The Questions of Developmental Biology

*A small weed in the mustard family, Arabidopsis is used as a model system because of its very
small genome.
Pollination
Pollination refers to the landing and subsequent germination of the pollen on the stigma. Hence it
involves an interaction between the gametophytic generation of the male (the pollen) and the
sporophytic generation of the female (the stigmatic surface of the carpel). Pollination can occur
within a single flower (self-fertilization), or pollen can land on a different flower on the same or a
different plant. About 96% of flowering plant species produce male and female gametophytes on
the same plant. However, about 25% of these produce two different types of flowers on the same
plant, rather than perfect flowers containing both male and female gametophytes. Staminate
flowers lack carpels, while carpellate flowers lack stamens. Maize plants, for example, have
staminate (tassel) and carpellate (ear) flowers on the same plant. Such species are considered to
be monoecious (Greek mono, "one"; oecos, "house"). The remaining 4% of species (e.g.,
willows) produce staminate and carpellate flowers on separate plants . These species are
considered to be dioecious ("two houses"). Only a few plant species have true sex chromosomes.
The terms "male" and "female" are most correctly applied only to the gametophyte generation of
heterosporous plants, not to the sporophyte (Cruden and Lloyd 1995).
The arrival of a viable pollen grain on a receptive stigma does not guarantee fertilization.
Interspecific incompatibility refers to the failure of pollen from one species to germinate and/or
grow on the stigma of another species (for a review, see Taylor 1996). Intraspecific
incompatibility is incompatibility that occurs within a species. Self-incompatibility
incompatibility between the pollen and the stigmas of the same individual is an example of
intraspecific incompatibility. Self-incompatibility blocks fertilization between two genetically
similar gametes, increasing the probability of new gene combinations by promoting outcrossing
(pollination by a different individual of the same species). Groups of closely related plants can
contain a mix of self-compatible and self-incompatible species.
Several different self-incompatibility systems have evolved (Figure 20.9). Recognition of self
depends on the multiallelic self-incompatibility (S) locus (Nasrallah et al. 1994; Dodds et al.

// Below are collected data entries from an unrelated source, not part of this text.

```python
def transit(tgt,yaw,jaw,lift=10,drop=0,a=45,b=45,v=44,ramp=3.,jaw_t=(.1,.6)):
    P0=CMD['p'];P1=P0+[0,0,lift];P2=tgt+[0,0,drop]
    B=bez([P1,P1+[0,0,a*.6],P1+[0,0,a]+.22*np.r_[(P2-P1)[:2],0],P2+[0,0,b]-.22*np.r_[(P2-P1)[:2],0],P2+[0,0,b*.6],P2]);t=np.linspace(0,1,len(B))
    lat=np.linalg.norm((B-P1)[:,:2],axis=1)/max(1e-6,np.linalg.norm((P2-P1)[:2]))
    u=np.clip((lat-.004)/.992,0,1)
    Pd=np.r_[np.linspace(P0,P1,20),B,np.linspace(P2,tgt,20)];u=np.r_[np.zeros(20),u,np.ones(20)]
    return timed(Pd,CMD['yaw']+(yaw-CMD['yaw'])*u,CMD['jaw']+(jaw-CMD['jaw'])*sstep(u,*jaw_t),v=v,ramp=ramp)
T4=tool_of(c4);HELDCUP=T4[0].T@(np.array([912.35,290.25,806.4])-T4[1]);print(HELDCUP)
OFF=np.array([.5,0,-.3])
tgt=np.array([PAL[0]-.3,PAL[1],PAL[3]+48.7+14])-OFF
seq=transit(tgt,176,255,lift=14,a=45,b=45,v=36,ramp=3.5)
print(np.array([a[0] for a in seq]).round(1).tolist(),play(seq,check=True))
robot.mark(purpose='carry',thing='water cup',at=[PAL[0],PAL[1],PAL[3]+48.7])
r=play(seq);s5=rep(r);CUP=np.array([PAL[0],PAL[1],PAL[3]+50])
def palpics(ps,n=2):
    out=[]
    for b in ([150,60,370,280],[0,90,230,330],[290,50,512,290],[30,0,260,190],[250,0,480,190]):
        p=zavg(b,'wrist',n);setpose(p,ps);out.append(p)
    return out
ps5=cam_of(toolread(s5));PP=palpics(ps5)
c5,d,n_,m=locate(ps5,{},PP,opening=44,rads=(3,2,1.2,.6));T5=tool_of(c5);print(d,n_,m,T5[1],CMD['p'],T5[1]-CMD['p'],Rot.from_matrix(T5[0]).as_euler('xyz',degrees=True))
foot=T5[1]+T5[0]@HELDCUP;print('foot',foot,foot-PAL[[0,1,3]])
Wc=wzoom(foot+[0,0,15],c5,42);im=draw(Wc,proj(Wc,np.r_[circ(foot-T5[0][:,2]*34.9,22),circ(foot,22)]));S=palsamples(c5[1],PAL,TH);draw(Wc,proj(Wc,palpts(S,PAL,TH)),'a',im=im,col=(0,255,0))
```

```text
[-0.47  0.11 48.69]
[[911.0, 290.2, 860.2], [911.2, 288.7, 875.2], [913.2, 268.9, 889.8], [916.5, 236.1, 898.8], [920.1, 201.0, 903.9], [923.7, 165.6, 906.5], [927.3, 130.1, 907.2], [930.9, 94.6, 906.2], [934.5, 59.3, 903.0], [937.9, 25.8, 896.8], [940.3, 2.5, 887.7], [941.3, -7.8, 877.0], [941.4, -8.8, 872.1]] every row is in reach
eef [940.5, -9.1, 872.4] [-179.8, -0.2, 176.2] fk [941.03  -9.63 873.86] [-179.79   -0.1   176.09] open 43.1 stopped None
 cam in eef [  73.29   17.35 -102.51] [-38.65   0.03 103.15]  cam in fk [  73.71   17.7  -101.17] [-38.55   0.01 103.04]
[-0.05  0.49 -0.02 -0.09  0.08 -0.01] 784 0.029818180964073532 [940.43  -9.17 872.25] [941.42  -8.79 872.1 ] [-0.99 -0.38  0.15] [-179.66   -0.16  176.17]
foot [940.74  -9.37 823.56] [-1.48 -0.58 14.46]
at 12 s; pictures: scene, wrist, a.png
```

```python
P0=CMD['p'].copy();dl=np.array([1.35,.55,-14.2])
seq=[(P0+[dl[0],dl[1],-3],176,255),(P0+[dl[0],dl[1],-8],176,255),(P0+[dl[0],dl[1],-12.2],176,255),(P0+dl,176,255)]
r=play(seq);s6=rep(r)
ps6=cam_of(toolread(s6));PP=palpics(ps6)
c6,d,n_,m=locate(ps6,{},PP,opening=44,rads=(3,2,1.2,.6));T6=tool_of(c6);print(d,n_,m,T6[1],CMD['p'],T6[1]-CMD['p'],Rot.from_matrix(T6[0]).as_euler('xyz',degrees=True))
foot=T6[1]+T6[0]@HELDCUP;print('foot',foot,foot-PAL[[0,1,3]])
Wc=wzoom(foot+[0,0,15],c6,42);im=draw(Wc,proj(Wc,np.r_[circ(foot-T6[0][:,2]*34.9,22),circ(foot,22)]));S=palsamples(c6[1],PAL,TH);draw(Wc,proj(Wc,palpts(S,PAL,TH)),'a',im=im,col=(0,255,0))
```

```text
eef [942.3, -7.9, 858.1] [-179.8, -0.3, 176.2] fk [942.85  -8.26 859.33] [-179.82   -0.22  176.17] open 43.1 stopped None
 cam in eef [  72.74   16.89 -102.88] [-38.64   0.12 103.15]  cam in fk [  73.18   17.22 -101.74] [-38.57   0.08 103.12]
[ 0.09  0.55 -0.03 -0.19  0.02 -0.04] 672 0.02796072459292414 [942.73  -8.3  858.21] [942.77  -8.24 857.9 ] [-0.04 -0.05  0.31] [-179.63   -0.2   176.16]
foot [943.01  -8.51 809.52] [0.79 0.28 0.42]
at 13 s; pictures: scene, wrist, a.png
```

1996; Gaude and McCormick 1999). Gametophytic self-incompatibility occurs when the S allele
of the pollen grain matches either of the S alleles of the stigma (remember that the stigma is part
of the diploid sporophyte generation, which has two S alleles). In this case, the pollen tube begins
developing, but stops before reaching the micropyle. Sporophytic self-incompatibility occurs
when one of the two S alleles of the pollen-producing sporophyte (not the gametophyte) matches
one of the S alleles of the stigma. Most likely, sporophyte contributions to the exine are
responsible.
The S locus consists of several physically linked genes that regulate recognition and rejection of
pollen. An S gene has been cloned that codes for an RNase called S RNase, which is sufficient, in
the gametophytically self-incompatible petunia pistil, to recognize and reject self-pollen (Lee et
al. 1994). The pollen component recognized is most likely a different gene in the S locus, but has
not yet been identified in either gametophytically or sporophytically self-incompatible plants. In
sporophytic self-incompatibility, a ligand on the pollen is thought to bind to a membrane-bound
kinase receptor in the stigma that starts a signaling process leading to pollen rejection. The
mechanism of pollen degradation is unclear, but appears to be highly specific.